図1に示されるように、半導体装置100の大部分はエミッタ電極EEで覆われている。ゲート配線GWは、平面視においてエミッタ電極EEを囲むように形成されている。
【0022】
ここでは図示していないが、エミッタ電極EEおよびゲート配線GWは、ポリイミド膜のような保護膜によって覆われている。エミッタ電極EE上およびゲート配線GW上において、上記保護膜の一部には開口部が設けられ、上記開口部で露出している領域が、エミッタパッドEPおよびゲートパッドGPになる。
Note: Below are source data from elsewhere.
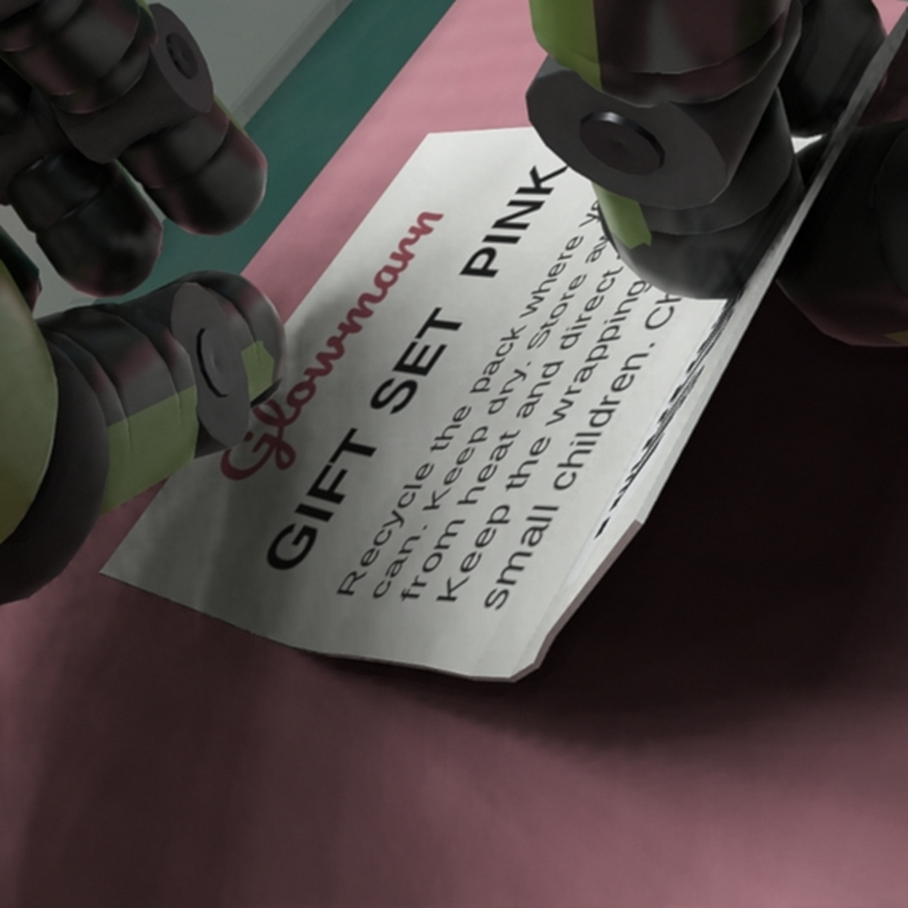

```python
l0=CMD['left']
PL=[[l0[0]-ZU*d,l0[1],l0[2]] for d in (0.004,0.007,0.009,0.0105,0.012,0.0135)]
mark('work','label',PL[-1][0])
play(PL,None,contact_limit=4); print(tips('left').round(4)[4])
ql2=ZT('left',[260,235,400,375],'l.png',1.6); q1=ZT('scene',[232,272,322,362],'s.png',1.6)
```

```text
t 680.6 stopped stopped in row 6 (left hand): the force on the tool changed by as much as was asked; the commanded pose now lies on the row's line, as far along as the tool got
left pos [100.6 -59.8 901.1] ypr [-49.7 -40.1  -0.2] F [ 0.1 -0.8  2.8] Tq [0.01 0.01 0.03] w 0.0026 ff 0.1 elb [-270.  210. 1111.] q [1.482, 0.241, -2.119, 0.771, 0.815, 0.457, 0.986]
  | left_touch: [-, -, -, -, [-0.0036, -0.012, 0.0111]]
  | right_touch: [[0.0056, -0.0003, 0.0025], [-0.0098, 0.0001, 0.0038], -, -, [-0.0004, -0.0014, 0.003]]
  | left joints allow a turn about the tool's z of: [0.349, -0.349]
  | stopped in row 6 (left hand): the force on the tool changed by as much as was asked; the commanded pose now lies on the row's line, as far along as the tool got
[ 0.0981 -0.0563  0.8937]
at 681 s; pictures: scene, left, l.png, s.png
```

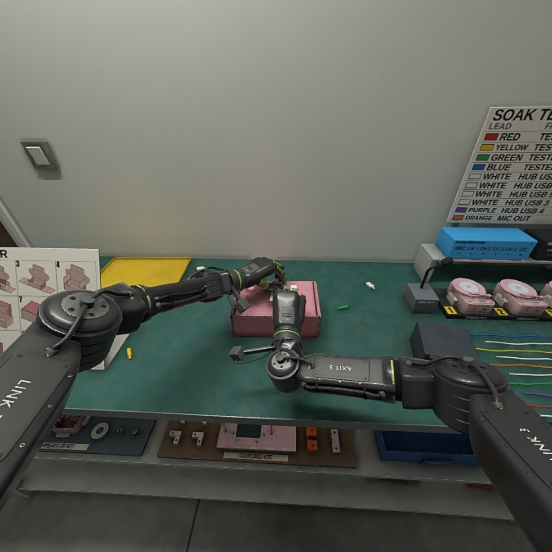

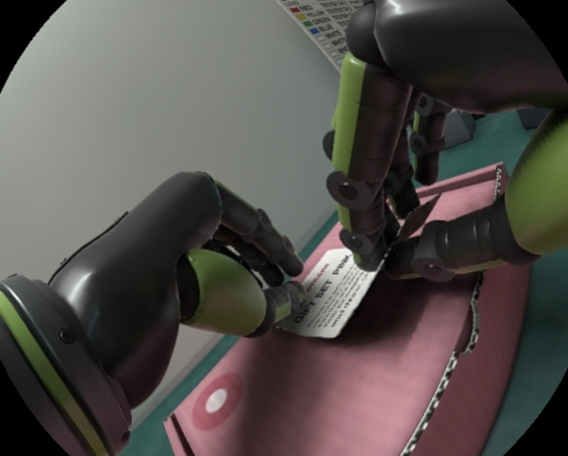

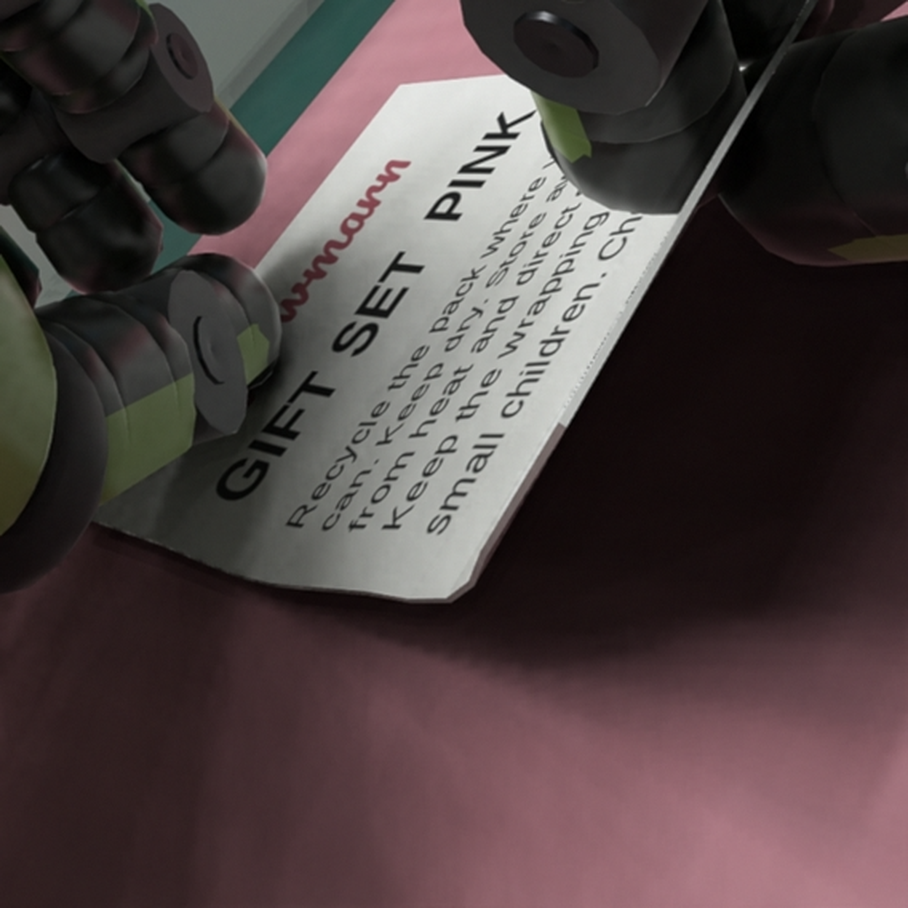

エミッタパッドEP上およびゲートパッドGP上に、ボンディングワイヤまたはクリップ(銅板)などの外部接続用部材が接続されることで、半導体装置100が、他の半導体チップまたは配線基板などに電気的に接続される。
【0023】
半導体装置100は、セル領域と、上記セル領域を囲む外周領域とを備える。上記セル領域には、IGBTのような主要な半導体素子が形成されている。上記外周領域には、ゲート配線GWなどが形成されている。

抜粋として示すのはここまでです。